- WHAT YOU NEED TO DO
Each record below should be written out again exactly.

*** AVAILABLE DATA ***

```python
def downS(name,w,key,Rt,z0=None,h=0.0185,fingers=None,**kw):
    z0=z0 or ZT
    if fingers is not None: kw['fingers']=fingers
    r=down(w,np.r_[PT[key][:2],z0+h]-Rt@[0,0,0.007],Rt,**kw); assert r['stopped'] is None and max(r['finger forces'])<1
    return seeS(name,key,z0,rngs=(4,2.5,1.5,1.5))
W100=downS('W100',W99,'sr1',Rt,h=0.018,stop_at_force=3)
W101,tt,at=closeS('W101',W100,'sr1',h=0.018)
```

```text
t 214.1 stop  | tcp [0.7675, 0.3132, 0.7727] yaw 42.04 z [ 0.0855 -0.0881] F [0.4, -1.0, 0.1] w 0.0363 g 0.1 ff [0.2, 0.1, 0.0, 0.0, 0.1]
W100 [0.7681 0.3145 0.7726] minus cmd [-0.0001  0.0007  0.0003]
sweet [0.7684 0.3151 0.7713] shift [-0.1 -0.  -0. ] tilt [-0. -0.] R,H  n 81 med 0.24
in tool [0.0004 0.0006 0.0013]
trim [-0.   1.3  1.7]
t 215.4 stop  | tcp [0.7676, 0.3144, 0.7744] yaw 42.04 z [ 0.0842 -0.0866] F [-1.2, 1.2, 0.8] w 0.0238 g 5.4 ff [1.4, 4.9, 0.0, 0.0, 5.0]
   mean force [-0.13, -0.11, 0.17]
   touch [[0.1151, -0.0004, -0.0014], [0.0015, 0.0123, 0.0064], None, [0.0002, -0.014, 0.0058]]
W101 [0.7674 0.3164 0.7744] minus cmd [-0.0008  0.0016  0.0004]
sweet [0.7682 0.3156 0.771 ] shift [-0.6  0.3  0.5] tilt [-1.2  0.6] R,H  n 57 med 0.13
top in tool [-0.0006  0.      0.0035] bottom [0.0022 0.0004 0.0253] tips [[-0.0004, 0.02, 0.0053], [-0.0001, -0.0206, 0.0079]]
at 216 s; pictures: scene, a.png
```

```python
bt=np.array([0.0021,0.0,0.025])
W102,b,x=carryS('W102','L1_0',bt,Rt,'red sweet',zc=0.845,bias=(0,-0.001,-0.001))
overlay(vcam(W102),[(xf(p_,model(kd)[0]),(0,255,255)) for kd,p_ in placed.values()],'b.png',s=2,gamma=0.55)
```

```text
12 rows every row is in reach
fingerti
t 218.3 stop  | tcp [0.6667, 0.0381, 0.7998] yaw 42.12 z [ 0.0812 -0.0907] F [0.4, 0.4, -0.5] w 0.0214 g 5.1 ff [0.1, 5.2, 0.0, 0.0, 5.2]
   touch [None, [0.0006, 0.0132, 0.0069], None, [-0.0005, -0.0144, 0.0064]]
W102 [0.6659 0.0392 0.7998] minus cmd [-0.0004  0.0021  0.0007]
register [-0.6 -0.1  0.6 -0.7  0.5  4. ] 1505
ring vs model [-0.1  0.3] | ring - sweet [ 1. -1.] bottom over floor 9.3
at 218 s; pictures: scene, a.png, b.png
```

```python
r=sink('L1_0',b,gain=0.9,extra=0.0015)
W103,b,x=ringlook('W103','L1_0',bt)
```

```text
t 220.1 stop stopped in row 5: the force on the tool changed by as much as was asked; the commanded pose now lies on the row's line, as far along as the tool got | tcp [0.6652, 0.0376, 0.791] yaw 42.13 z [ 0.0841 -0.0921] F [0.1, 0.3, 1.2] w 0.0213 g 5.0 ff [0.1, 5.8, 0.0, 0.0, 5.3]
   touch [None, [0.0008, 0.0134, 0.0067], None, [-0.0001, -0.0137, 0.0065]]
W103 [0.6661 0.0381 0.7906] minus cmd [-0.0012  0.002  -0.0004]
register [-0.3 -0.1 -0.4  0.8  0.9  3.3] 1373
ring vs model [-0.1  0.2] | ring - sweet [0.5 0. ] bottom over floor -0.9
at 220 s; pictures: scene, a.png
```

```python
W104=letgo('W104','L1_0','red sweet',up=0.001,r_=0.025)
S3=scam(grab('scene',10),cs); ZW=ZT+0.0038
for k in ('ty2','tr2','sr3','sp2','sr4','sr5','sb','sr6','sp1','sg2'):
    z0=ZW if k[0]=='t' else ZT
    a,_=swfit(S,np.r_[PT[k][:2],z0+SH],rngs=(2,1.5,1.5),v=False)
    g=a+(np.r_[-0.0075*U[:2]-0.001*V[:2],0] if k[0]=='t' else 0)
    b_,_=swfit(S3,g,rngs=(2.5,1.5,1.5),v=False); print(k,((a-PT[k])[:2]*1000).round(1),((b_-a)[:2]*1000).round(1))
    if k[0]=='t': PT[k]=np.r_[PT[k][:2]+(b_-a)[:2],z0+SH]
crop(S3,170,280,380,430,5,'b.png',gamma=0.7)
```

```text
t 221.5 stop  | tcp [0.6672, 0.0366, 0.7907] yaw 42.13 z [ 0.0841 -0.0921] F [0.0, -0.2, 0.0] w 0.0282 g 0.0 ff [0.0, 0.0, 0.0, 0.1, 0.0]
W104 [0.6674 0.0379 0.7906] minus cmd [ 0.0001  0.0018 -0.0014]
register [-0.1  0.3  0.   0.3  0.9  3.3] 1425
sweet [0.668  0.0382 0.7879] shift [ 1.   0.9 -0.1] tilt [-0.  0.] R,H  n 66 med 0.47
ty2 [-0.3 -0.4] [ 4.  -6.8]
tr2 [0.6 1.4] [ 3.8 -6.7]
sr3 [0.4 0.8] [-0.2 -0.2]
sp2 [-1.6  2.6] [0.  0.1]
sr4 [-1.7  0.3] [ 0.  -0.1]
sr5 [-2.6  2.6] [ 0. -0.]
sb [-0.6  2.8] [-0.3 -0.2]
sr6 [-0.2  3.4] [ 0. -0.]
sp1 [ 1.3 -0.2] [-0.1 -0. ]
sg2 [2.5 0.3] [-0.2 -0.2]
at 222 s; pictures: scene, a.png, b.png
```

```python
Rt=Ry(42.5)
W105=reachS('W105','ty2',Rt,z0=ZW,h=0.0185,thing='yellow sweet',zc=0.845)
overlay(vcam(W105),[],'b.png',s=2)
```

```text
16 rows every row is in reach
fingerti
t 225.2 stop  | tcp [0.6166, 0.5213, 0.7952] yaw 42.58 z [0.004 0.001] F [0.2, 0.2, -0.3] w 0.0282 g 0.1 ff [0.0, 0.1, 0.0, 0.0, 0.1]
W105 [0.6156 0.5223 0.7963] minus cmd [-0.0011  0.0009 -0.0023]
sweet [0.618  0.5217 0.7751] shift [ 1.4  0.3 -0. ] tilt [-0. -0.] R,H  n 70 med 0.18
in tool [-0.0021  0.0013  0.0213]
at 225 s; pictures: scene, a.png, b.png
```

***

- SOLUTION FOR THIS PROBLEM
```python
def downS(name,w,key,Rt,z0=None,h=0.0185,fingers=None,**kw):
    z0=z0 or ZT
    if fingers is not None: kw['fingers']=fingers
    r=down(w,np.r_[PT[key][:2],z0+h]-Rt@[0,0,0.007],Rt,**kw); assert r['stopped'] is None and max(r['finger forces'])<1
    return seeS(name,key,z0,rngs=(4,2.5,1.5,1.5))
W100=downS('W100',W99,'sr1',Rt,h=0.018,stop_at_force=3)
W101,tt,at=closeS('W101',W100,'sr1',h=0.018)
```

```text
t 214.1 stop  | tcp [0.7675, 0.3132, 0.7727] yaw 42.04 z [ 0.0855 -0.0881] F [0.4, -1.0, 0.1] w 0.0363 g 0.1 ff [0.2, 0.1, 0.0, 0.0, 0.1]
W100 [0.7681 0.3145 0.7726] minus cmd [-0.0001  0.0007  0.0003]
sweet [0.7684 0.3151 0.7713] shift [-0.1 -0.  -0. ] tilt [-0. -0.] R,H  n 81 med 0.24
in tool [0.0004 0.0006 0.0013]
trim [-0.   1.3  1.7]
t 215.4 stop  | tcp [0.7676, 0.3144, 0.7744] yaw 42.04 z [ 0.0842 -0.0866] F [-1.2, 1.2, 0.8] w 0.0238 g 5.4 ff [1.4, 4.9, 0.0, 0.0, 5.0]
   mean force [-0.13, -0.11, 0.17]
   touch [[0.1151, -0.0004, -0.0014], [0.0015, 0.0123, 0.0064], None, [0.0002, -0.014, 0.0058]]
W101 [0.7674 0.3164 0.7744] minus cmd [-0.0008  0.0016  0.0004]
sweet [0.7682 0.3156 0.771 ] shift [-0.6  0.3  0.5] tilt [-1.2  0.6] R,H  n 57 med 0.13
top in tool [-0.0006  0.      0.0035] bottom [0.0022 0.0004 0.0253] tips [[-0.0004, 0.02, 0.0053], [-0.0001, -0.0206, 0.0079]]
at 216 s; pictures: scene, a.png
```

```python
bt=np.array([0.0021,0.0,0.025])
W102,b,x=carryS('W102','L1_0',bt,Rt,'red sweet',zc=0.845,bias=(0,-0.001,-0.001))
overlay(vcam(W102),[(xf(p_,model(kd)[0]),(0,255,255)) for kd,p_ in placed.values()],'b.png',s=2,gamma=0.55)
```

```text
12 rows every row is in reach
fingerti
t 218.3 stop  | tcp [0.6667, 0.0381, 0.7998] yaw 42.12 z [ 0.0812 -0.0907] F [0.4, 0.4, -0.5] w 0.0214 g 5.1 ff [0.1, 5.2, 0.0, 0.0, 5.2]
   touch [None, [0.0006, 0.0132, 0.0069], None, [-0.0005, -0.0144, 0.0064]]
W102 [0.6659 0.0392 0.7998] minus cmd [-0.0004  0.0021  0.0007]
register [-0.6 -0.1  0.6 -0.7  0.5  4. ] 1505
ring vs model [-0.1  0.3] | ring - sweet [ 1. -1.] bottom over floor 9.3
at 218 s; pictures: scene, a.png, b.png
```

```python
r=sink('L1_0',b,gain=0.9,extra=0.0015)
W103,b,x=ringlook('W103','L1_0',bt)
```

```text
t 220.1 stop stopped in row 5: the force on the tool changed by as much as was asked; the commanded pose now lies on the row's line, as far along as the tool got | tcp [0.6652, 0.0376, 0.791] yaw 42.13 z [ 0.0841 -0.0921] F [0.1, 0.3, 1.2] w 0.0213 g 5.0 ff [0.1, 5.8, 0.0, 0.0, 5.3]
   touch [None, [0.0008, 0.0134, 0.0067], None, [-0.0001, -0.0137, 0.0065]]
W103 [0.6661 0.0381 0.7906] minus cmd [-0.0012  0.002  -0.0004]
register [-0.3 -0.1 -0.4  0.8  0.9  3.3] 1373
ring vs model [-0.1  0.2] | ring - sweet [0.5 0. ] bottom over floor -0.9
at 220 s; pictures: scene, a.png
```

```python
W104=letgo('W104','L1_0','red sweet',up=0.001,r_=0.025)
S3=scam(grab('scene',10),cs); ZW=ZT+0.0038
for k in ('ty2','tr2','sr3','sp2','sr4','sr5','sb','sr6','sp1','sg2'):
    z0=ZW if k[0]=='t' else ZT
    a,_=swfit(S,np.r_[PT[k][:2],z0+SH],rngs=(2,1.5,1.5),v=False)
    g=a+(np.r_[-0.0075*U[:2]-0.001*V[:2],0] if k[0]=='t' else 0)
    b_,_=swfit(S3,g,rngs=(2.5,1.5,1.5),v=False); print(k,((a-PT[k])[:2]*1000).round(1),((b_-a)[:2]*1000).round(1))
    if k[0]=='t': PT[k]=np.r_[PT[k][:2]+(b_-a)[:2],z0+SH]
crop(S3,170,280,380,430,5,'b.png',gamma=0.7)
```

```text
t 221.5 stop  | tcp [0.6672, 0.0366, 0.7907] yaw 42.13 z [ 0.0841 -0.0921] F [0.0, -0.2, 0.0] w 0.0282 g 0.0 ff [0.0, 0.0, 0.0, 0.1, 0.0]
W104 [0.6674 0.0379 0.7906] minus cmd [ 0.0001  0.0018 -0.0014]
register [-0.1  0.3  0.   0.3  0.9  3.3] 1425
sweet [0.668  0.0382 0.7879] shift [ 1.   0.9 -0.1] tilt [-0.  0.] R,H  n 66 med 0.47
ty2 [-0.3 -0.4] [ 4.  -6.8]
tr2 [0.6 1.4] [ 3.8 -6.7]
sr3 [0.4 0.8] [-0.2 -0.2]
sp2 [-1.6  2.6] [0.  0.1]
sr4 [-1.7  0.3] [ 0.  -0.1]
sr5 [-2.6  2.6] [ 0. -0.]
sb [-0.6  2.8] [-0.3 -0.2]
sr6 [-0.2  3.4] [ 0. -0.]
sp1 [ 1.3 -0.2] [-0.1 -0. ]
sg2 [2.5 0.3] [-0.2 -0.2]
at 222 s; pictures: scene, a.png, b.png
```

```python
Rt=Ry(42.5)
W105=reachS('W105','ty2',Rt,z0=ZW,h=0.0185,thing='yellow sweet',zc=0.845)
overlay(vcam(W105),[],'b.png',s=2)
```

```text
16 rows every row is in reach
fingerti
t 225.2 stop  | tcp [0.6166, 0.5213, 0.7952] yaw 42.58 z [0.004 0.001] F [0.2, 0.2, -0.3] w 0.0282 g 0.1 ff [0.0, 0.1, 0.0, 0.0, 0.1]
W105 [0.6156 0.5223 0.7963] minus cmd [-0.0011  0.0009 -0.0023]
sweet [0.618  0.5217 0.7751] shift [ 1.4  0.3 -0. ] tilt [-0. -0.] R,H  n 70 med 0.18
in tool [-0.0021  0.0013  0.0213]
at 225 s; pictures: scene, a.png, b.png
```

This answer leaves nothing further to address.